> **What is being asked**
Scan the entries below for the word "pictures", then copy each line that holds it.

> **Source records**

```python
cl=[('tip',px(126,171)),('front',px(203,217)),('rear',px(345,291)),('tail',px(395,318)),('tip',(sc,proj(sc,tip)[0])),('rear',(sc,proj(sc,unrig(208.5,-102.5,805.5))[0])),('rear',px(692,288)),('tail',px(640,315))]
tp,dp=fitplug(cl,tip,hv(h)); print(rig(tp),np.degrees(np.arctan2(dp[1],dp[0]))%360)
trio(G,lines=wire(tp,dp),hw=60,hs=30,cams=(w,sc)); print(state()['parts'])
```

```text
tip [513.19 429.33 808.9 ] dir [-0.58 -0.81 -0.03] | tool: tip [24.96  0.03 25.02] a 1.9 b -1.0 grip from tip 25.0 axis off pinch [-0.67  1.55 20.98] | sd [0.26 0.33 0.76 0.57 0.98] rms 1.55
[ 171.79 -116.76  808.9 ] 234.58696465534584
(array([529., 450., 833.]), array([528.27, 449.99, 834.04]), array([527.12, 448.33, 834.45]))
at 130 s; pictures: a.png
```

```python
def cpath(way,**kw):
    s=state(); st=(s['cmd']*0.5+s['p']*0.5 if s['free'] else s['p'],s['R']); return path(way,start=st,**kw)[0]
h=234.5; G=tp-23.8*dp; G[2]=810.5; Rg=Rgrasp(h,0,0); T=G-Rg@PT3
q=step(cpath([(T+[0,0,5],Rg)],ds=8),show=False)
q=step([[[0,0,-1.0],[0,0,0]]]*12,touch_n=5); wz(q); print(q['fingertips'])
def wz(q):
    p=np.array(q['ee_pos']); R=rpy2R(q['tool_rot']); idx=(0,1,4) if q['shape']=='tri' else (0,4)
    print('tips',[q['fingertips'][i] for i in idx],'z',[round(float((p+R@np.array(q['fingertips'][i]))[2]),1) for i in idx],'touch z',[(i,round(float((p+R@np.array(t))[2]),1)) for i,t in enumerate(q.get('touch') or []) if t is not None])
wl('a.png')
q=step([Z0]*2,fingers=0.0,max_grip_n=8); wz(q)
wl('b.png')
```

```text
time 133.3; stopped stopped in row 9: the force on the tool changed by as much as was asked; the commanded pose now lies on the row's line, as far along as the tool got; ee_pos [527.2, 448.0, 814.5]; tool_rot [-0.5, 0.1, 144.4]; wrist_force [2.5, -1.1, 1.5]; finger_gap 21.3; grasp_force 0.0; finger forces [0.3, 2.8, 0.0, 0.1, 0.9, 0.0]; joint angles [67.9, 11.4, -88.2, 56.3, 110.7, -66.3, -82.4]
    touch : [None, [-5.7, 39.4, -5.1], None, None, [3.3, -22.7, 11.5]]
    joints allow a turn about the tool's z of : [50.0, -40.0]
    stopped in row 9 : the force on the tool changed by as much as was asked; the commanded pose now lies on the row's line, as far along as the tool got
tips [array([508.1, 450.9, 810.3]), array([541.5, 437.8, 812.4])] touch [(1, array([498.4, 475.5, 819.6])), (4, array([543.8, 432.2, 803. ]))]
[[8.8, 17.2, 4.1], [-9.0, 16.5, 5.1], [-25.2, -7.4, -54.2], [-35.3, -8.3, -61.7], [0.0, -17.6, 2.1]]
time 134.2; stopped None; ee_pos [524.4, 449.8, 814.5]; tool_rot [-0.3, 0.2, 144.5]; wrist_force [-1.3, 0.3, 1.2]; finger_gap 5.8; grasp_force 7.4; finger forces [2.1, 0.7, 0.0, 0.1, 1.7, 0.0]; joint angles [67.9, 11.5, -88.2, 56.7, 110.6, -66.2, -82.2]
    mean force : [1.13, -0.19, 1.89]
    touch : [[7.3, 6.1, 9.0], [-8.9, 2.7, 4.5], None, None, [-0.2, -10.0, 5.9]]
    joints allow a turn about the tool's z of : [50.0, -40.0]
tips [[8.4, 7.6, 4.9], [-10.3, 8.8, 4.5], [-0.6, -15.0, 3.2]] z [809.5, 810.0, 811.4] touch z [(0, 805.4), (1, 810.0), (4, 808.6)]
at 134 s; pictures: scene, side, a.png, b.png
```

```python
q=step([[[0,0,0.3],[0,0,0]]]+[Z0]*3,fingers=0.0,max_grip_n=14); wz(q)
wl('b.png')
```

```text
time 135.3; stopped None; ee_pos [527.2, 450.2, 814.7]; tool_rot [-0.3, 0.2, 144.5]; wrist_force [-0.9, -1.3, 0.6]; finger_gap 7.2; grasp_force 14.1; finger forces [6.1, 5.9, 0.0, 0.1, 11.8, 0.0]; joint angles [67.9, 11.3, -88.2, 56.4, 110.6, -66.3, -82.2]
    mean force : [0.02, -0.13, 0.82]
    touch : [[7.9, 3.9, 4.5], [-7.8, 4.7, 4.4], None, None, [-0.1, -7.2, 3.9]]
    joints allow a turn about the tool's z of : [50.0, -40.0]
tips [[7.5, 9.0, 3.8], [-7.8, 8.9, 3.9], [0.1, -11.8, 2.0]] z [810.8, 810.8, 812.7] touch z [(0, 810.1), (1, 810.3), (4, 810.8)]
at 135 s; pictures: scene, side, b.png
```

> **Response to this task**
at 130 s; pictures: a.png
at 134 s; pictures: scene, side, a.png, b.png
at 135 s; pictures: scene, side, b.png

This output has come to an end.